FridaysForFuture: #KlimaStreik Schleswig

Zugegeben, die Zahl der teilnehmenden Demonstranten war diesmal nicht so üppig wie bei der letzten Klima-Demo und kann sich nicht mit den Veranstaltungen in den großen Städten vergleichen. Nichts desto trotz, viele Schleswiger zogen auch diesmal friedlich, aber lautstark durch unsere Schleistadt. Gestartet wurde auf den Königswiesen, dann ging es durch den Stadtweg über die Bismarkstraße, Schubystraße und Flensburger Straße zum eigentlichen Ziel der Demo dem Kreishaus.

Anders als bei der letzten Demo zeigten sich diesmal auch Verantwortliche des Kreises. Der Landrat Dr. Wolfgang Buschmann und Kreispräsident Ulrich Brüggemeier empfingen die Demonstranten persönlich. Man bot den Demo-Teilnehmern warme Getränke an, was bei der kalten Witterung und dem langen Marsch durch die Stadt gern angenommen wurde.

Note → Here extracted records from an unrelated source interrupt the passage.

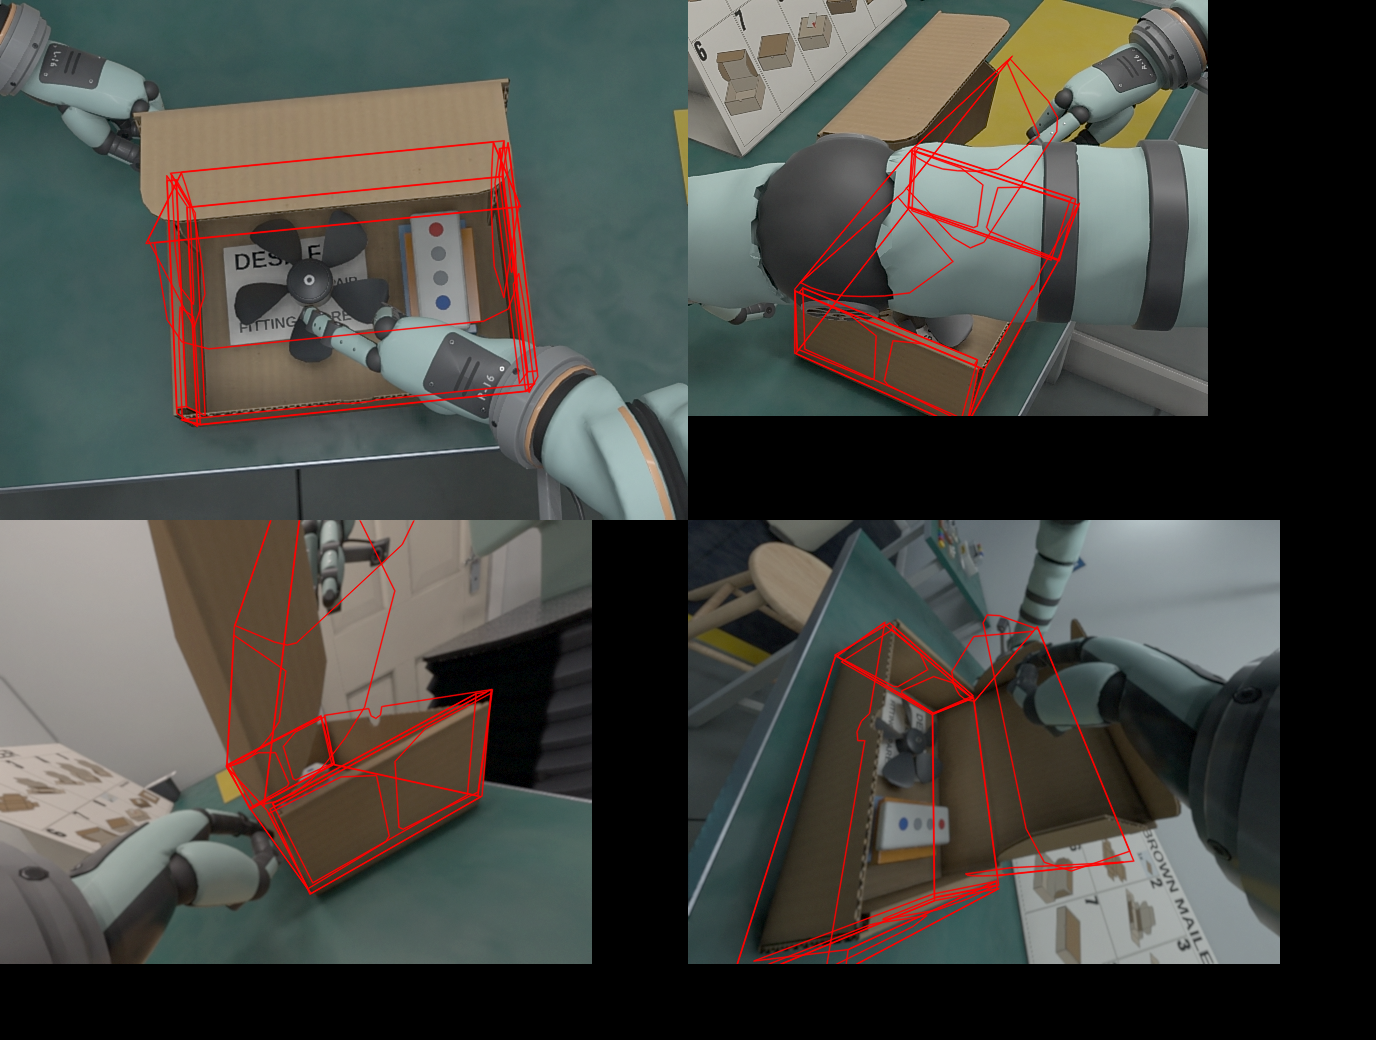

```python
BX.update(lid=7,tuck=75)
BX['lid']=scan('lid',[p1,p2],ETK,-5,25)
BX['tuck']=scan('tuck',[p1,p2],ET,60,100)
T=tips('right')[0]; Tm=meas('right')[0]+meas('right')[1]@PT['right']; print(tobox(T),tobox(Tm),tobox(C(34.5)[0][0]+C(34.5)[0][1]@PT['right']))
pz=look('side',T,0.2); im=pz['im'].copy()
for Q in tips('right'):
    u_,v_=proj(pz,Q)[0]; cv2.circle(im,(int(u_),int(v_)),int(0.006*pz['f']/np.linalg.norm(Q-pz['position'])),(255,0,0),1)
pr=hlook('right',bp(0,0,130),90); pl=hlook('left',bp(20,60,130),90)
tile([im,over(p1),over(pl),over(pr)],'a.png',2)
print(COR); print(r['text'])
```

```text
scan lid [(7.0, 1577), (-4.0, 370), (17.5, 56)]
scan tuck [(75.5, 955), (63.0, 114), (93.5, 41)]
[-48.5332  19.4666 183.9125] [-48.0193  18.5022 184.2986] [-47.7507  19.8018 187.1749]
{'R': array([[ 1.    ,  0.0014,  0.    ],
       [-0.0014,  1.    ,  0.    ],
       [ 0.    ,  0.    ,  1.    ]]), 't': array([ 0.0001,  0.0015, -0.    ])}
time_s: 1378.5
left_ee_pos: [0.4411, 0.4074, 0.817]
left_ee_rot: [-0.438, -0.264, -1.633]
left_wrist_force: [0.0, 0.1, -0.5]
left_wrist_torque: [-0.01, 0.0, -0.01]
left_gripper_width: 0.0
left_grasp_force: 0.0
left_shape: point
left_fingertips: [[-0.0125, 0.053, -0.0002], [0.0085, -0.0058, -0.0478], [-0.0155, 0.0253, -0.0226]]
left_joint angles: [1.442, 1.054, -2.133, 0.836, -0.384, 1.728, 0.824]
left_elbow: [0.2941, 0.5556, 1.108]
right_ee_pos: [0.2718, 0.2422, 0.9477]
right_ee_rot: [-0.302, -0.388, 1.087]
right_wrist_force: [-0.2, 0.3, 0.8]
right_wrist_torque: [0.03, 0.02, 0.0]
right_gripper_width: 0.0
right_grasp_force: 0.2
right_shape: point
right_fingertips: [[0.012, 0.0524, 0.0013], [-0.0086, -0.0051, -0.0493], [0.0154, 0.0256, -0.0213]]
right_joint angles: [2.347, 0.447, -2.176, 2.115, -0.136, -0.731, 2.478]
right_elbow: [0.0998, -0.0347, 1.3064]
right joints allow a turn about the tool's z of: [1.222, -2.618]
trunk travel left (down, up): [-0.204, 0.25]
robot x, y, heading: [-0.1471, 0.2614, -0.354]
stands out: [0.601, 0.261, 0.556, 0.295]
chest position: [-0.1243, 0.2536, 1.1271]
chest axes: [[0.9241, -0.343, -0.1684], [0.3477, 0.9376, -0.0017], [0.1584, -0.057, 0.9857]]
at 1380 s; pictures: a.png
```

Warme Getränke für die Demo-Teilnehmer.

Als erstes ergriff Fritz Laß (BUND, NABU, IGU) das Wort. Er berichtete von dem vergeblichen Versuch in Zusammenarbeit mit FridaysForFuture und Parents4Future für die Stadt Schleswig den Klima-Notstand ausrufen zu lassen. Die Schleswiger Bürgervorsteherin wollte den Klima-Notstand im Rat nicht diskutiert wissen. Auch gab es keinerlei Unterstützung seitens irgendeiner Schleswiger Ratsfraktion. Zur Begründung wurde vorgeschoben, dass der Begriff „Notstand“ an die im 3. Reich erlassenen Notstandsgesetze erinnern würde. Fritz Laß sagte dazu ganz richtig, dass die derzeitige Klimasituation nun mal einen Notstand darstellt. Das EU-Parlament wiederum, hat im Gegensatz zur Schleswiger Ratsversammlung kein Problem mit dem Begriff Klima-Notstand und hat diesen jetzt für ganz Europa ausgerufen. Das gerade von der Bundesregierung verabschiedete Klimapaket hält Fritz Laß nicht für ausreichend und absolut unzulänglich. Fritz Laß rief die Anwesenden auf, immer wieder ihren Konsum und Verhalten zu hinterfragen. Ist das was ich gerade tue wirklich notwendig, oder schädigt es vielleicht sogar das Klima?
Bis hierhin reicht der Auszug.